Menurut keterangan keluarga korban, sebelum kejadian Abdullah hendak membeli nasi bungkus untuk dibawa ke tempat kerjanya. Setelah itu, korban sempat membeli rokok di sebuah kios.
“Korban tiba-tiba didatangi oleh sekelompok orang tak dikenal yang diduga langsung melakukan penganiayaan dan pengeroyokan,” ujar pihak keluarga, Selasa (12/5/2026).
Keluarga korban meminta pihak Kepolisian Daerah (Polda) Maluku segera mengambil langkah cepat untuk menangkap para pelaku.
“Kami berharap polisi segera menangkap pelaku dan menghukum mereka seberat-beratnya sesuai aturan yang berlaku,” kata orangtua korban.
Sementara itu, Sekretaris Jenderal Forum Silaturahmi Basudara Manipa (FSBM), Usman Yusuf Pelenusa, juga mendesak Polda Maluku agar segera menindaklanjuti laporan keluarga korban.

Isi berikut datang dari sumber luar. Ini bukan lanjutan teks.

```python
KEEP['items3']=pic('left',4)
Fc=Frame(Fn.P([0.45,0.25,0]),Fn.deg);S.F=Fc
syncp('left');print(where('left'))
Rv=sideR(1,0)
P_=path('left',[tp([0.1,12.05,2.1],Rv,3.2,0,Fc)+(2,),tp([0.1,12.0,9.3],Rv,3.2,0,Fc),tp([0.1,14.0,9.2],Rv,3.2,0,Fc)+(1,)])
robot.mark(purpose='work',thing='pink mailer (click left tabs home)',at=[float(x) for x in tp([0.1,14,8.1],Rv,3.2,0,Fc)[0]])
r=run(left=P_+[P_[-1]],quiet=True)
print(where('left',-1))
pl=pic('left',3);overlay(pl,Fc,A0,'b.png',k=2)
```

Ia mengatakan, keluarga telah melaporkan kasus tersebut kepada pihak kepolisian disertai sejumlah bukti.
“Kami meminta dalam waktu 1×24 jam pelaku segera ditangkap. Polisi seharusnya sudah bergerak cepat melakukan olah tempat kejadian perkara (TKP), penyelidikan, hingga penyidikan,” ujar Usman.
Menurut dia, apabila belum ada langkah tegas dari aparat kepolisian, pihaknya berencana menggelar aksi demonstrasi di Mapolda Maluku.
“Kami berharap ini menjadi perhatian serius Kapolda Maluku agar pelaku segera ditangkap,” katanya.(EVA)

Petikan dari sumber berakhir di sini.